Reaching An Area of Price Support
VAR slashed below its 50-day moving average (the bright green line), an area of support for the stock in the past. Large institutional investors (mutual funds, investment houses, etc.) typically buy quality stocks at or near their 50-day moving averages.
Recent Climatic Volume
In addition to hitting a traditional support area, the stock experienced huge, climactic volume (see the "up" arrow in the volume portion of the above chart). Seeing this in the absence of any news or other factual reason for the stock's decline, we featured VAR at a buy point slightly above its close at $49.15.
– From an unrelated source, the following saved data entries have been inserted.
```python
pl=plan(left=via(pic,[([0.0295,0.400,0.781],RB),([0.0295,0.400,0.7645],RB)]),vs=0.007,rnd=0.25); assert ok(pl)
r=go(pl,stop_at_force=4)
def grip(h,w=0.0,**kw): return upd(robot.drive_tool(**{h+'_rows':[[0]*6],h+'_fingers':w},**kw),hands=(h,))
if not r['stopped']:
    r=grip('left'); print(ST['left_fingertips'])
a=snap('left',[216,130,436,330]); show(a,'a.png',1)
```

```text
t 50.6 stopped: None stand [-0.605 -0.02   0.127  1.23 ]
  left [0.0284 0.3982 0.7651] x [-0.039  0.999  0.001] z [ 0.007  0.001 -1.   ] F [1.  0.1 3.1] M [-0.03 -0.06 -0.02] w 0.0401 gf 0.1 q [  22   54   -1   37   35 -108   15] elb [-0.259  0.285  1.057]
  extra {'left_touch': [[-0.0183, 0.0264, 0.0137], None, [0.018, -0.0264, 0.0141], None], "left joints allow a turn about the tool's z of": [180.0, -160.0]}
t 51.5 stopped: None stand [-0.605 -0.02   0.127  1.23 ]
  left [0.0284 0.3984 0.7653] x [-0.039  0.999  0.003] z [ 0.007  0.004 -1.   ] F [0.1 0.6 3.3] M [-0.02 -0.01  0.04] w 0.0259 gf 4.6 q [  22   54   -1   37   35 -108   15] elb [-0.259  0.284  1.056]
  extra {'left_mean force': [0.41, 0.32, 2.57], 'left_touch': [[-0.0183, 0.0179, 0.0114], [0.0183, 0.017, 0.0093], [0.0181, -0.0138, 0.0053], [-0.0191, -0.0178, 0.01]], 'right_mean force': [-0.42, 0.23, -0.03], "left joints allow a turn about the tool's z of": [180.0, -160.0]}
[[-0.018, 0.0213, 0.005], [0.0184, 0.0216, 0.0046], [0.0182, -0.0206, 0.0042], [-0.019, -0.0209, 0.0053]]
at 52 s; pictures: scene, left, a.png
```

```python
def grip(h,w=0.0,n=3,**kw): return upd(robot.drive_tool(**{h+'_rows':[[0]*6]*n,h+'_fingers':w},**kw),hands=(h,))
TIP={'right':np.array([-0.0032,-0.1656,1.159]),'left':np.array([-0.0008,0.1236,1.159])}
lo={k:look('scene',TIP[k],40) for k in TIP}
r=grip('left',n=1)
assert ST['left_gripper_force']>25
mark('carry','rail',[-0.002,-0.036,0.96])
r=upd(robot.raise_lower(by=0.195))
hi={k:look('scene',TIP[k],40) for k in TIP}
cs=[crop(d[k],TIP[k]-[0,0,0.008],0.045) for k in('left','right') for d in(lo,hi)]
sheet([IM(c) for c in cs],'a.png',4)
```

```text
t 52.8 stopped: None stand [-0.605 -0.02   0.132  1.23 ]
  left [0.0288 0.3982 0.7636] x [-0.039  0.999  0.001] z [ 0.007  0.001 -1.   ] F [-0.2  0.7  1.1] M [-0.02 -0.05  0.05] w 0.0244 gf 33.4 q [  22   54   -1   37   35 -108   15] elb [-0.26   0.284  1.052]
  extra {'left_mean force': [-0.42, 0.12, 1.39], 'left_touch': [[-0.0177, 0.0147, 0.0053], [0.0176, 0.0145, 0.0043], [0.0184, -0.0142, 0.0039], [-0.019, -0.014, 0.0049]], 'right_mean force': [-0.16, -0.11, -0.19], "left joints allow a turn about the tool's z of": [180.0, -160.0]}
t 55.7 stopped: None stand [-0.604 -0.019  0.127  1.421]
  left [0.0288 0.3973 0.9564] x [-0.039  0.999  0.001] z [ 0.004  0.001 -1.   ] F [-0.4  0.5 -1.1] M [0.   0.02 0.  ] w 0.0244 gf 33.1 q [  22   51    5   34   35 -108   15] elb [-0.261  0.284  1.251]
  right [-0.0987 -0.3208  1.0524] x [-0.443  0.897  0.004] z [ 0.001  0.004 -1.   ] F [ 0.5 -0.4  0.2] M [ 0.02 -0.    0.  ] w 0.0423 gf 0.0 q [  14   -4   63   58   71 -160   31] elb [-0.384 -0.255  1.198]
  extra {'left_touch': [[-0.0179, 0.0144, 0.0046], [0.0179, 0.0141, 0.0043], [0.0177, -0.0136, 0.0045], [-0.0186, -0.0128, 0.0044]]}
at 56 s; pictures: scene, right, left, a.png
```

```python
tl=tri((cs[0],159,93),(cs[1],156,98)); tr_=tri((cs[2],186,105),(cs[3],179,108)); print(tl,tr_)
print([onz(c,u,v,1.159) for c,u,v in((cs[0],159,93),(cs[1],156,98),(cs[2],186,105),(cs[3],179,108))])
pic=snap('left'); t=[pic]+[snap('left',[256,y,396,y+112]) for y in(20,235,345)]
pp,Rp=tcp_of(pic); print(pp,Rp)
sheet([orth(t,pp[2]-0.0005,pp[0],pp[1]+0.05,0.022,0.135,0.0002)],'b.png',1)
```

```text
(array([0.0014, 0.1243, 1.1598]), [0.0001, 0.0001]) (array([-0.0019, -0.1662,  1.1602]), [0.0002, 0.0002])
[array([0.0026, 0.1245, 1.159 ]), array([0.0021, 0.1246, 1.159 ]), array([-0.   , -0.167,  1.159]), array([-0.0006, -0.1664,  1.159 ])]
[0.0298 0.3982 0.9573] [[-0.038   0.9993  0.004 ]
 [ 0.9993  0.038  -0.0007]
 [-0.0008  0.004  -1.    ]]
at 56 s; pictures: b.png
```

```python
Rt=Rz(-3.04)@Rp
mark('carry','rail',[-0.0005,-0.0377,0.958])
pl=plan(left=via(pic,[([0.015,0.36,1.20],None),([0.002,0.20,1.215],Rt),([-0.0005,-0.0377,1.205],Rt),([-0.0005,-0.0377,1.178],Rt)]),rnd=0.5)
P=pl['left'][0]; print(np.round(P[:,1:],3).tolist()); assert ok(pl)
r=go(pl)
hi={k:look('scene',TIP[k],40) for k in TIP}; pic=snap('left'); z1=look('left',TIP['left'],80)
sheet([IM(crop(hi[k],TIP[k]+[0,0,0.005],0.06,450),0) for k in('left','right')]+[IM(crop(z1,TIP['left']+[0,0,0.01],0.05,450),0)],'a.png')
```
Since reversal stocks are riskier to trade than breakout stocks, and can take longer to turn around and head back up again than expected, VAR dropped another $1.55 the day after we featured it. But the day
after that, the stock gapped up $4.84, tacked on another .92 the day after that and another .78 after that. Had you sold the stock four days after we featured it, you would have pocketed a $4.89 gain!
Candlestick Chart Reversal Patterns
Sometimes, a stock will flash one or more candlestic reversal patterns in addition to the other technical criteria discussed above, just before it potentially turns and heads back up again. Here's Avocent (Symbol: AVCT), descending below its 50-day moving average support area (bright green line). There is no climactic volume, but the stock has formed an inverted hammer/doji after several big down days.
Having exhausted its downward momentum, Avocent was now free to head back up above its 50-day moving average in a big way. From its $21.89 close on the day it formed the inverted hammer/doji, to its close just seven days later, it notched a $5.52 price move, which would have given you a nice profit, thanks to candlestick charts.